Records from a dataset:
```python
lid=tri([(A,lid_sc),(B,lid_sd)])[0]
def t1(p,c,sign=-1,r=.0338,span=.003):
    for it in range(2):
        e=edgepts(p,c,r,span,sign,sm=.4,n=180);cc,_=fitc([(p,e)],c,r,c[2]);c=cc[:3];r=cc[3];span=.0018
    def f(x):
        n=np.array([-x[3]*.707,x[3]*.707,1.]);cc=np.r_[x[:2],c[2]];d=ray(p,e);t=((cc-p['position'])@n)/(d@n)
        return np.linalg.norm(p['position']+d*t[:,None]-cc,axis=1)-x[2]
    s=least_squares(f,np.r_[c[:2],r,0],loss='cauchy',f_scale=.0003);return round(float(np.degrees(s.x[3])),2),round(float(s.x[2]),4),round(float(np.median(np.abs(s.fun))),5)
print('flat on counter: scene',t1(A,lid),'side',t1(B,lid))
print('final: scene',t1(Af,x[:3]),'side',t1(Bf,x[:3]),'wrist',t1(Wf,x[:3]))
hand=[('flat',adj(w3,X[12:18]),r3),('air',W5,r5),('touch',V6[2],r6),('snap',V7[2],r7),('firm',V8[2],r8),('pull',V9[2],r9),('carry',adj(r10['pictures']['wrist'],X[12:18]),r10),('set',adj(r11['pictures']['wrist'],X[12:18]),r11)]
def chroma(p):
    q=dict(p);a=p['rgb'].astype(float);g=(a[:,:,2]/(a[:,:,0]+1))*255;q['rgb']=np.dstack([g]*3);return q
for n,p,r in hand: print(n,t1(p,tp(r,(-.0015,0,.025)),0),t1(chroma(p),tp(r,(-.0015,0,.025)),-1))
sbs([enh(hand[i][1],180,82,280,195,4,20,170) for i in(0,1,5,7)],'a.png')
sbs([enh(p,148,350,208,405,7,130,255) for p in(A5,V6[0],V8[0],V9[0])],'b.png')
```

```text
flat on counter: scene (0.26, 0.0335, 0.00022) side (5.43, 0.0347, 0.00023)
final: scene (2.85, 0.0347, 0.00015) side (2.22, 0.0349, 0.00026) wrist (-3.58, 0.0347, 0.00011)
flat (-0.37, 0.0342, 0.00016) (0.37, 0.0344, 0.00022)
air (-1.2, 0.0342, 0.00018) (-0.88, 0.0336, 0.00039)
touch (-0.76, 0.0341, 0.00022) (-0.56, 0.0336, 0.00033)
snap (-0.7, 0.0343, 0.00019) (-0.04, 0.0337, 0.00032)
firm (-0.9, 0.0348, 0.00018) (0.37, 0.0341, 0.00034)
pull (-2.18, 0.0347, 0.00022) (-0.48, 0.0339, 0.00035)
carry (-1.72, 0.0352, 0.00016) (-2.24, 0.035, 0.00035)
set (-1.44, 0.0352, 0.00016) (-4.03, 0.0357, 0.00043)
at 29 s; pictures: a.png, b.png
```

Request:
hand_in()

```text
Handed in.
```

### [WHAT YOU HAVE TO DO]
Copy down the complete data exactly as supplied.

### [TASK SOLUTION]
```python
lid=tri([(A,lid_sc),(B,lid_sd)])[0]
def t1(p,c,sign=-1,r=.0338,span=.003):
    for it in range(2):
        e=edgepts(p,c,r,span,sign,sm=.4,n=180);cc,_=fitc([(p,e)],c,r,c[2]);c=cc[:3];r=cc[3];span=.0018
    def f(x):
        n=np.array([-x[3]*.707,x[3]*.707,1.]);cc=np.r_[x[:2],c[2]];d=ray(p,e);t=((cc-p['position'])@n)/(d@n)
        return np.linalg.norm(p['position']+d*t[:,None]-cc,axis=1)-x[2]
    s=least_squares(f,np.r_[c[:2],r,0],loss='cauchy',f_scale=.0003);return round(float(np.degrees(s.x[3])),2),round(float(s.x[2]),4),round(float(np.median(np.abs(s.fun))),5)
print('flat on counter: scene',t1(A,lid),'side',t1(B,lid))
print('final: scene',t1(Af,x[:3]),'side',t1(Bf,x[:3]),'wrist',t1(Wf,x[:3]))
hand=[('flat',adj(w3,X[12:18]),r3),('air',W5,r5),('touch',V6[2],r6),('snap',V7[2],r7),('firm',V8[2],r8),('pull',V9[2],r9),('carry',adj(r10['pictures']['wrist'],X[12:18]),r10),('set',adj(r11['pictures']['wrist'],X[12:18]),r11)]
def chroma(p):
    q=dict(p);a=p['rgb'].astype(float);g=(a[:,:,2]/(a[:,:,0]+1))*255;q['rgb']=np.dstack([g]*3);return q
for n,p,r in hand: print(n,t1(p,tp(r,(-.0015,0,.025)),0),t1(chroma(p),tp(r,(-.0015,0,.025)),-1))
sbs([enh(hand[i][1],180,82,280,195,4,20,170) for i in(0,1,5,7)],'a.png')
sbs([enh(p,148,350,208,405,7,130,255) for p in(A5,V6[0],V8[0],V9[0])],'b.png')
```

```text
flat on counter: scene (0.26, 0.0335, 0.00022) side (5.43, 0.0347, 0.00023)
final: scene (2.85, 0.0347, 0.00015) side (2.22, 0.0349, 0.00026) wrist (-3.58, 0.0347, 0.00011)
flat (-0.37, 0.0342, 0.00016) (0.37, 0.0344, 0.00022)
air (-1.2, 0.0342, 0.00018) (-0.88, 0.0336, 0.00039)
touch (-0.76, 0.0341, 0.00022) (-0.56, 0.0336, 0.00033)
snap (-0.7, 0.0343, 0.00019) (-0.04, 0.0337, 0.00032)
firm (-0.9, 0.0348, 0.00018) (0.37, 0.0341, 0.00034)
pull (-2.18, 0.0347, 0.00022) (-0.48, 0.0339, 0.00035)
carry (-1.72, 0.0352, 0.00016) (-2.24, 0.035, 0.00035)
set (-1.44, 0.0352, 0.00016) (-4.03, 0.0357, 0.00043)
at 29 s; pictures: a.png, b.png
```

Request:
hand_in()

```text
Handed in.
```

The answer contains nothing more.